This week we celebrate National Senior Citizens Day, a day to show our great appreciation for the wisdom and experience that seniors bring to our families and communities, but also one we must reaffirm our responsibility to help seniors protect their financial future.
A recent survey the North American Securities Administrators Association conducted of our members — the local securities “cops on the beat” fighting against financial fraud — has confirmed that financial exploitation against seniors remains a top problem. Four in five of the regulators who responded to our survey identified the Silent Generation (age 70 and older) as most vulnerable to financial fraud.
Senior citizens’ finances represent a lifetime of hard work and planning ahead. Taking care of seniors means we must also take care to protect the life savings on which they depend. Our survey also found that almost every one of the regulators who responded (97%) believes that the majority of senior financial fraud cases are only detected once they have caused serious problems.
We, however, cannot be content to punish those who scam seniors, we must be committed to catching them before they get the chance to prey on our most vulnerable citizens. As the regulators closest to the investing public, we can step in quickly to help. But our ability to help declines when we are alerted too late after the fraud has occurred or the money is gone.

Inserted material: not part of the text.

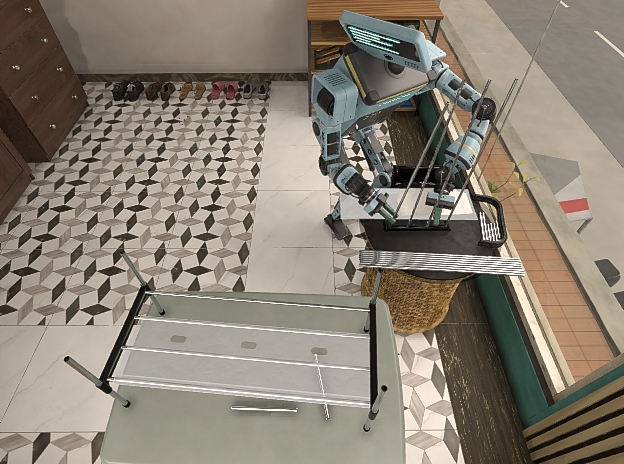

While most survey respondents (97%) feel awareness of the danger for senior financial fraud has increased over the past year, few feel the problem is actually decreasing and 3 in 10 (29%) even say that cases of such fraud are on the rise. Awareness alone is clearly not enough. Vigilance from all those who support seniors and help them navigate the financial questions of their golden years — family, advisors, industry, caregivers and regulators — must also be met with concrete action and tools that help prevent fraud.

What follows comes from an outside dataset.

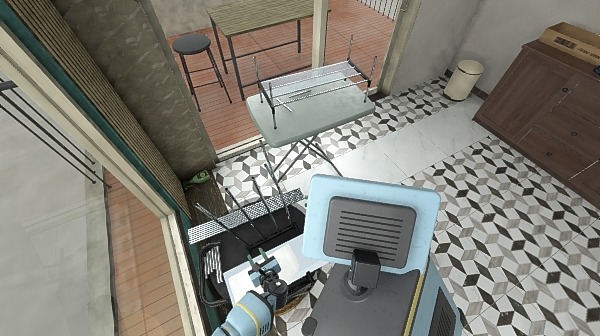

Legislation is one such tool that can be deployed to great effect. NASAA’s Model Act to Protect Vulnerable Adults from Financial Exploitation can help ensure senior financial fraud is reported to authorities and in some instances stopped before significant harm occurs. Three-quarters of regulators in states with such laws say it has allowed the disbursements of funds to be stopped by financial services firms such as broker-dealers before being directed to fraudsters.
As regulators and law enforcement seek more tools to stop suspicious and fraudulent transactions, industry also has a larger role to play. Regulators believe, by a three-to-one ratio, that broker-dealers and investment advisers can do more to help prevent senior fraud. Another recent survey released by NASAA in June offers insight into what actions are being taken in the industry.

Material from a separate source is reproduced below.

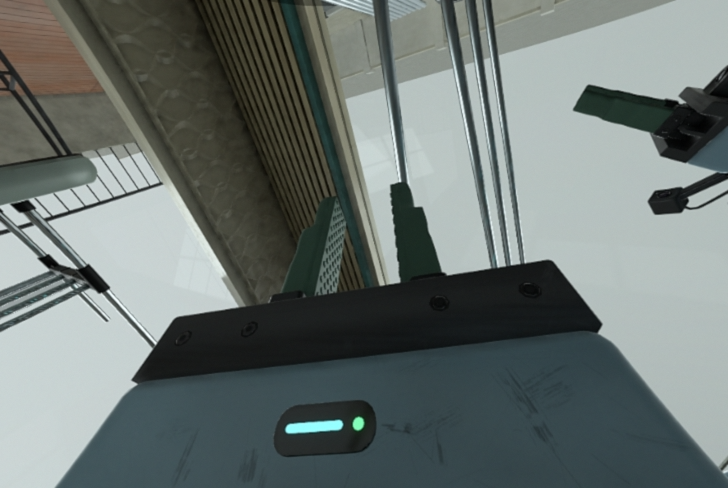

The June study, which asked about the practices of more than 60 broker-dealer firms throughout the United States, showed there are some simple steps firms can take in developing a better threat response protocol. For example, over half (54%) of the responding firms have not developed a formal policy defining senior customers and less than half (41%) had a form for customers to identify a trusted emergency contact. As financial firms reflect on National Senior Citizens Day, they should give their customers the gift of enhancing all protections for the savings and investments that seniors rely on in planning for the rest of their lives.
Indeed, we all can recognize a great need to help our seniors. State and provincial securities regulators throughout North America are here to help, and we strongly encourage everyone to early detect and report suspected investment exploitation and fraud so that we can do our our best to stop it before it happens.